Battle of Siri
| Location | Siri (Aungar), near Jherruk, Sindh25°03′52″N 68°14′29″E﻿ / ﻿25.06444°N 68.24139°E |
| Result | Jokhia-Lasbela victory |

Belligerents
- Burfat Tribe: Jokhia Tribe; State of Lasbela;

Commanders and leaders
- Darya Khan Burfat †; Jangi Khan; Daghi Khan;: Jam Bijar Khan Jokhio; Jam Ali Korejo;

Strength
- Unknown: Unknown

Casualties and losses
- Darya Khan Burfat killed; 70 Burfat elders killed;: Unknown

= Battle of Siri =

Battle in 18th-century Sindh

The Battle of Siri (سيري واري جنگ), also known as the Battle of Aungar (اوئنگر واري جنگ), was a battle fought between the Burfats and an alliance of the Jokhias and the State of Lasbela, led by Jam Bijar Khan Jokhio and Jam Ali Korejo, respectively The battle ended in a Jokhia-Lasbela victory.

== Background ==

Jam Bijar seized control of the territory of Malir and advanced further toward Jherruk. He then attempted to seize control of the Siri Jagir of Ghaghi within the Burfat region.at that time, Izzat Khan was staying with the Khan of Kalat.TheBurfats chiefs, including Darya Khan, Mazar and Daghi, opposed the advance and declared that until Izzat Khan returned, they would not leave the Ghaghi estate. Jam Bijar then requested military assistance from Jam Ali, who agreed and joined the campaign. Kalhoras despite the pact with Burfats chose to remain slient in this Battle.

== Battle ==
Jam Bijar mobilized the Jokhia forces from Malir. Jam Ali marched with the army of Lasbela, reinforced by Brauhi soldiers from Kalat. The two forces united and established their camp at Aungar.on the other side The Burfats were supported by Jats, Kalmatis and Jakhras.The Burfats then established their own camp under the leadership of Darya Khan and Daghi Khan.

The Burfat elders sent a peace delegation to Jam Ali, requesting that he withdraw because the conflict was solely between the Burfat and the Jokhias Jam Ali agreed on the condition that the Burfats immediately accept terms with the Jokhias. The Burfats rejected the proposal, stating that they did not agree Jam Ali therefore dismissed the peace delegation.

As the Burfats prepared for war, as Izzat Khan was absent, his son Darya Khan assumed command of the Burfat forces.

Darya Khan was struck and killed by a gunshot. Following his death, command passed to Jangi Khan, under whose leadership the Burfats launched an attack toward Katho.

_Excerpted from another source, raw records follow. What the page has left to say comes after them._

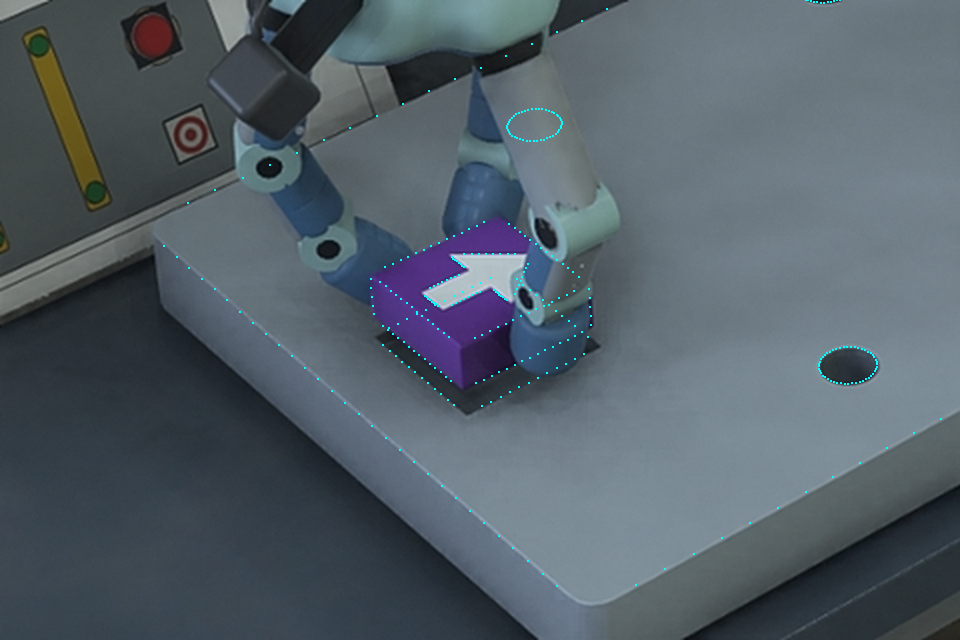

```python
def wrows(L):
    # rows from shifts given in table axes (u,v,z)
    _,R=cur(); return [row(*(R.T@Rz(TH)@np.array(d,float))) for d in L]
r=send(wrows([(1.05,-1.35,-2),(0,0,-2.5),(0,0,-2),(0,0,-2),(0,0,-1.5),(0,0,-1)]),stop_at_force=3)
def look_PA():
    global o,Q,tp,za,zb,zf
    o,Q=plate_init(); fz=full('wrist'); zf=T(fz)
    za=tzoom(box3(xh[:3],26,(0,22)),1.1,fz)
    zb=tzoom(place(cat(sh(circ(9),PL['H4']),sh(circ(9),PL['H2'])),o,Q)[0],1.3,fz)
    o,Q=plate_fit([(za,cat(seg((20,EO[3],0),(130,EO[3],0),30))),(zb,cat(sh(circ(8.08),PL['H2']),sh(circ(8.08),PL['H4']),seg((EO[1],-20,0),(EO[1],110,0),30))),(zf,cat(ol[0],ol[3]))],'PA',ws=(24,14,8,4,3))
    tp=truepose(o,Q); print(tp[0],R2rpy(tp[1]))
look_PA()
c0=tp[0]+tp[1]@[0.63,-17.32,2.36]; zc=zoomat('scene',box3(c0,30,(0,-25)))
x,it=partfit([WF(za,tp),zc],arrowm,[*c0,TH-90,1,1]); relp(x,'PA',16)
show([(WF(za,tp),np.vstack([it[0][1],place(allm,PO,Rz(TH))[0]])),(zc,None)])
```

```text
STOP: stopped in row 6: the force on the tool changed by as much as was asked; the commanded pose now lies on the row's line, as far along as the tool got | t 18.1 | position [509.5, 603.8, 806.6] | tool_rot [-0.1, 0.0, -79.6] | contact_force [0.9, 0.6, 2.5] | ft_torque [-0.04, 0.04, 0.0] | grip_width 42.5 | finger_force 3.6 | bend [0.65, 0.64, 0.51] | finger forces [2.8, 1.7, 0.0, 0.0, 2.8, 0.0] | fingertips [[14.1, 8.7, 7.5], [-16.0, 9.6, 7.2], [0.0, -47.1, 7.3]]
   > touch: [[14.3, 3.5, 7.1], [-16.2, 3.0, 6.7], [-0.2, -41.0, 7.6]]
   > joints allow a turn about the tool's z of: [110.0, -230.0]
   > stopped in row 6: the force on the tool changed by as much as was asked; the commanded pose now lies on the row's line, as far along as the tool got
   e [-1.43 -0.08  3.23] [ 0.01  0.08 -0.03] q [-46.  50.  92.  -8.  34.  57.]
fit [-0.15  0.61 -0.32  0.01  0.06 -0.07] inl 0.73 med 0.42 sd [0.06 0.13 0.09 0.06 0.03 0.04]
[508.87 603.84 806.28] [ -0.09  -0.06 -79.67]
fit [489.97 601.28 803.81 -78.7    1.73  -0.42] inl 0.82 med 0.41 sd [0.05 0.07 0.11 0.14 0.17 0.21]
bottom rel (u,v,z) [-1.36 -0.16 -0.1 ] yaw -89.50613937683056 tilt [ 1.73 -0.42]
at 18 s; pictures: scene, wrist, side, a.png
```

During the fighting, the Burfats vastly outnumbered the Jokhias and Lasbela troops Seeing this Jam Bijar then ordered his forces to raise a green flag. Believing that peace had been concluded, most of the Burfat force dismantled its camp and returned home, leaving seventy tribal elders and members of the Sakar clan behind to finalize the terms.

The following morning, the Jokhias under Jam Bijar Khan Jokhio replaced the green flag with a black flag and opened fire, declaring that no peace had been made.They launched a surprise attack on the remaining Burfats and killed the seventy elders.

Thus this battle ended in a Jokhia-Lasbela victory.

== Aftermath ==
After some time, in the year , they raised an army of 10,000-12,000 man. after which They launched a counter-offensive, evicting the Jokhias and re-captured their occupied lands spanning from the Baran riverbed all the way to the Black Mountain (Kari Jabal). Following this successful push, they advanced toward Jam Bijar's position. Jam Bijar convinced Mian Ghulam Shah Kalhoro that this attack on Jam Bijar posed a direct threat to the Kalhora representative at Thatta, Mian Ghulam Shah Kalhoro dispatched 8,000 soldiers and assured them that their jagirs would remain intact. Simultaneously, the Jam Bijar cleverly sent a peace emissary to the Maliks, offering a compromise: if they halted their advance, Jam Bijar would not carry out any future incursions against them, and their Jagirs would be fully restored and respected. Through this diplomatic strategy, a decisive battle was avoided.

The People who died in the battle including Jats, Jakhras and the Burfat tribes were buried in the necropolis of Aungar.